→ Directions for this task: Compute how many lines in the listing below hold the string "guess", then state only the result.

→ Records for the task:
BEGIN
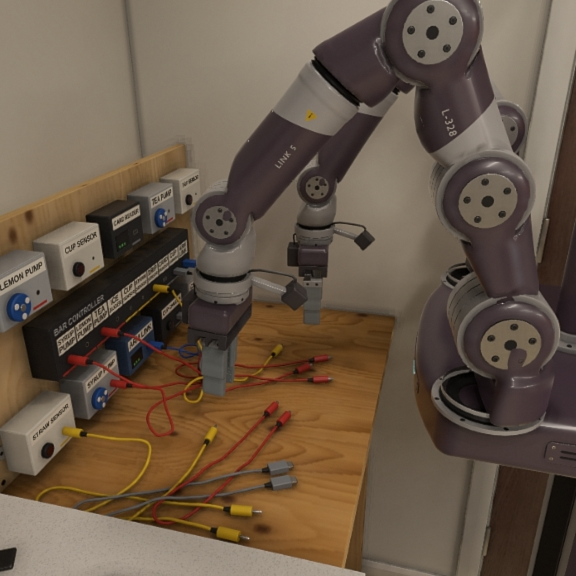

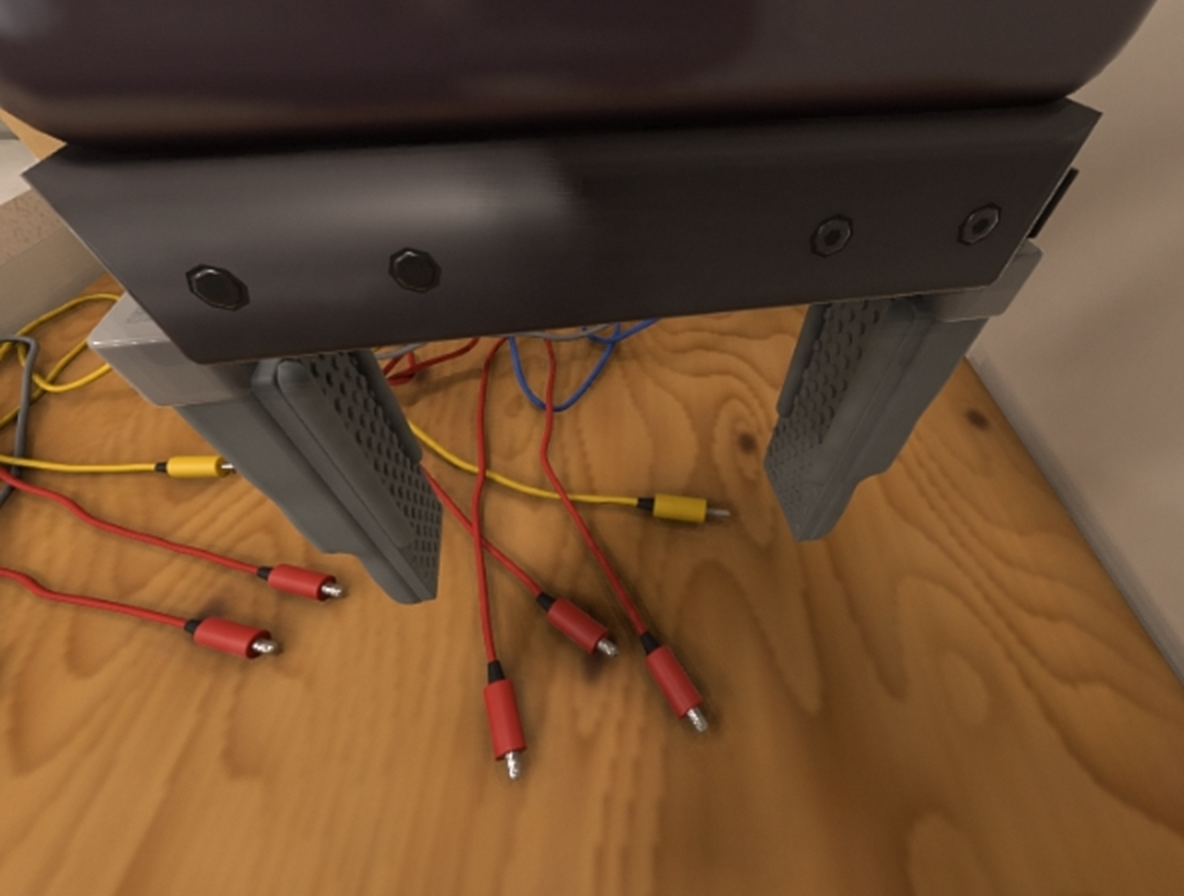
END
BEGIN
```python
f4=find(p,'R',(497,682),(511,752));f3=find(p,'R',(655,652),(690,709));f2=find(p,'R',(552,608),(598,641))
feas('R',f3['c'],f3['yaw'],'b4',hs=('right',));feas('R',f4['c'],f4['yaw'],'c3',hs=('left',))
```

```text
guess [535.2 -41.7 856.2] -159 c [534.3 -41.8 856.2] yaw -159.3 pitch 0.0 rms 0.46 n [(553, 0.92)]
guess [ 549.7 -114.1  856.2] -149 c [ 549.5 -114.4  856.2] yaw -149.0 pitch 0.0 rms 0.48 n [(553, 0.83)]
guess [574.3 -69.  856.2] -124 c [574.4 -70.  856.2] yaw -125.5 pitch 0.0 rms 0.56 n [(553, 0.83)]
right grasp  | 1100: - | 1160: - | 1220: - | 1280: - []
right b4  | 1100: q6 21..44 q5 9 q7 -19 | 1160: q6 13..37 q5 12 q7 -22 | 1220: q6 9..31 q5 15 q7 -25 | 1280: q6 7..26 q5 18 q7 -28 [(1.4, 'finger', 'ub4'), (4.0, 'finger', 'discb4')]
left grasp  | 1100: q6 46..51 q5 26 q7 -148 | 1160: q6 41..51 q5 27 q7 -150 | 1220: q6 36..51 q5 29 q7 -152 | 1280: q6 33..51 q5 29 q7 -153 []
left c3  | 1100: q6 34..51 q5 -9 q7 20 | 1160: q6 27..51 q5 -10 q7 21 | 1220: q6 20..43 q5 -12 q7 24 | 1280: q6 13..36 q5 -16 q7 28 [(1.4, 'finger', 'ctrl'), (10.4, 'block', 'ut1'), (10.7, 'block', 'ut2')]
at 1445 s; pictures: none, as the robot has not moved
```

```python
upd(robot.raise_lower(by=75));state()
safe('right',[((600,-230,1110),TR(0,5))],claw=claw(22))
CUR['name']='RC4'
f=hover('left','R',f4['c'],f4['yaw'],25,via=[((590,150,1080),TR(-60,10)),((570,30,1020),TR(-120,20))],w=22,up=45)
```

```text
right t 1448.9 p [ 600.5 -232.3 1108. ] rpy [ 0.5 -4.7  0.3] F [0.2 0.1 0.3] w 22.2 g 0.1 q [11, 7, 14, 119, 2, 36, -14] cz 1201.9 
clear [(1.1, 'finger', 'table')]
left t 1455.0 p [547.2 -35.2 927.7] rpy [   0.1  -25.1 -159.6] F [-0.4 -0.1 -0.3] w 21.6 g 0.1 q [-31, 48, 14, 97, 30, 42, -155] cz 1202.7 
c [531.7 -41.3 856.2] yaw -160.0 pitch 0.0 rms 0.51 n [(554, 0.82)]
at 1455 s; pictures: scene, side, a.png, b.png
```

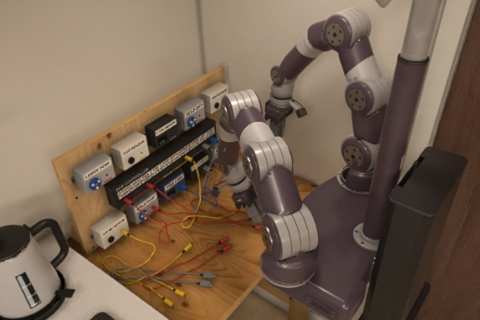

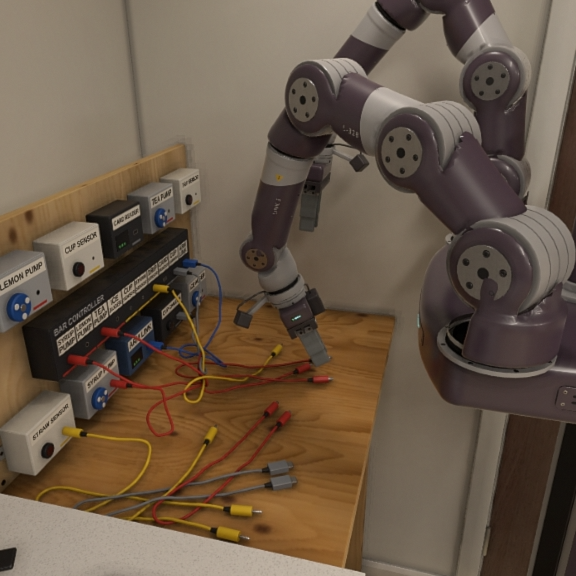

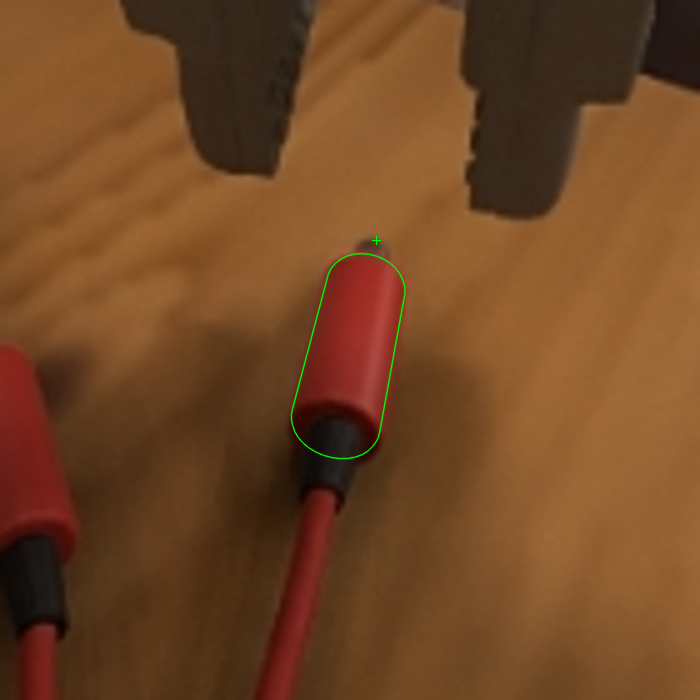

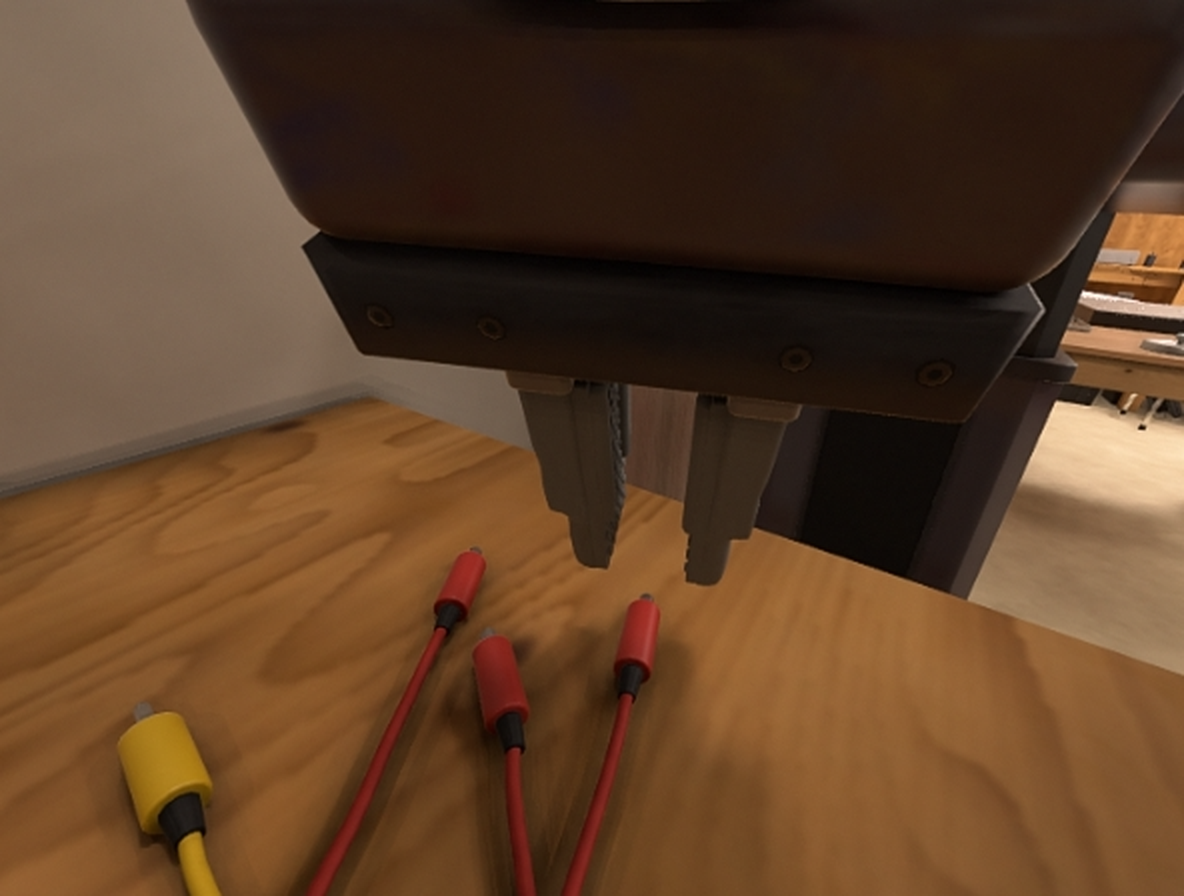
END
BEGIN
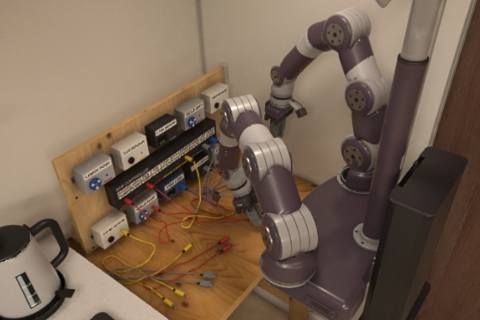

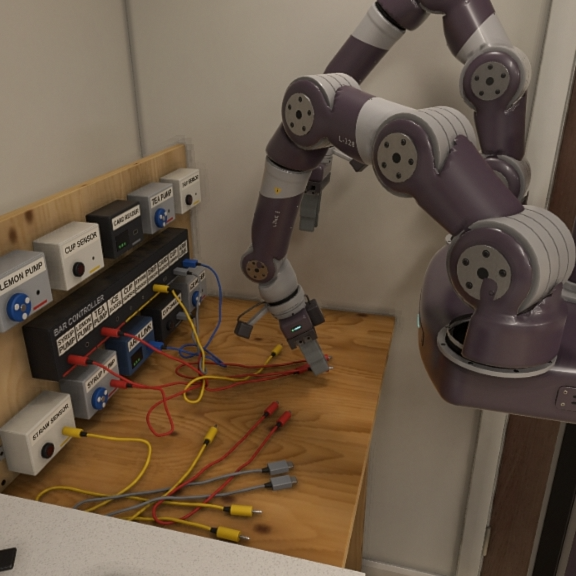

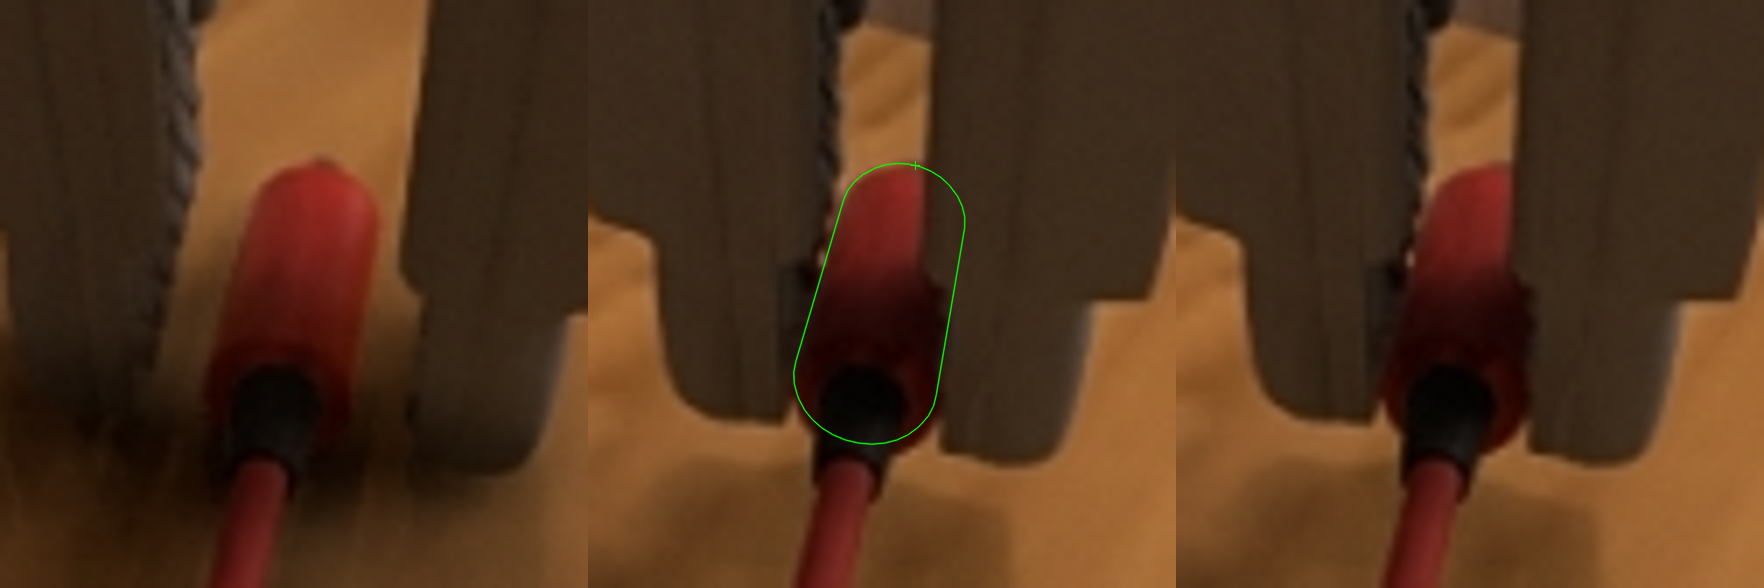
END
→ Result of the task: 3